Evet “ALLAHU EKBER”in ziyâde kesretle şeâir-i İslâmiyede tekrarı, bu desîseyi mahvetmek içindir.
Çünkü; insanın âciz kuvveti ve zaîf kudreti ve dar fikri, böyle hadsiz büyük hakîkatları “ALLAHU EKBER” nuriyle görüp tasdik ediyor ve “ALLAHU EKBER” kuvvetiyle o hakîkatları taşıyor ve “Allahu Ekber” dâiresinde yerleştiriyor ve vesveseye düşen kalbine diyor ki: Bu kâinatın gâyet muntazamca tedbir ve tedvîri bilmüşahede görünüyor. Bunda iki yol var:
Birinci yol: Mümkindir; fakat gâyet azîmdir ve harikadır. Zaten böyle hârika bir eser, bir harika san’at ile, çok acib bir yol ile olur. O yol ise: Mevcûdât, belki zerrat adedince vücûdunun şâhidleri bulunan bir Zât-ı Ehad ve Samed’in Rubûbiyetiyle ve irade ve kudretiyle olmasıdır.

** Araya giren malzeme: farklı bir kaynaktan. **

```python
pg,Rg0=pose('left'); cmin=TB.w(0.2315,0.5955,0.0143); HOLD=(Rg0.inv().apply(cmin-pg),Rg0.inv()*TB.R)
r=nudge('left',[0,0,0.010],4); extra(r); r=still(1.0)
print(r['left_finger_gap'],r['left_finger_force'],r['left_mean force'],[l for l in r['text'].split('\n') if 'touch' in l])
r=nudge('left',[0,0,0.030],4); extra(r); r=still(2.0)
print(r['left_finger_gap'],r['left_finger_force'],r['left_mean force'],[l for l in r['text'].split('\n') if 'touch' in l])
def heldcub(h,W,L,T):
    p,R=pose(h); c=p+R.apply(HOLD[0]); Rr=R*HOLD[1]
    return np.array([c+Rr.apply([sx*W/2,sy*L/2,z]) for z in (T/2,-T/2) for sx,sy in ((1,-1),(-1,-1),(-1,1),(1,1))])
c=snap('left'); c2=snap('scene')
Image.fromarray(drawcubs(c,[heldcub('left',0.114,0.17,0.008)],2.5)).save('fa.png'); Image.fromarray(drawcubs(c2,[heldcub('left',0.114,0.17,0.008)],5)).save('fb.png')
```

İkinci yol: Hiçbir cihet-i imkânı olmayan ve imtina derecesinde müşkilâtlı ve hiçbir cihette ma’kûl olmayan şirk ve küfür yoludur. Çünkü: Yirminci Mektub ve Yirmi İkinci Söz gibi çok Risâlelerde gâyet kat’i isbat edildiği üzere: O vakit kâinatın herbir mevcûdunda ve hatta herbir zerresinde bir Ulûhiyet-i Mutlaka ve bir ilm-i muhit ve hadsiz bir kudret bulunmak lâzım geliyor. Tâ ki, mevcûdâtta bilmüşahede görünen nihayet derecede nizam ve intizam ve gâyet hassas mîzan ve imtiyaz ile mükemmel ve müzeyyen olan nukûş-u san’at vücûd bulabilsin.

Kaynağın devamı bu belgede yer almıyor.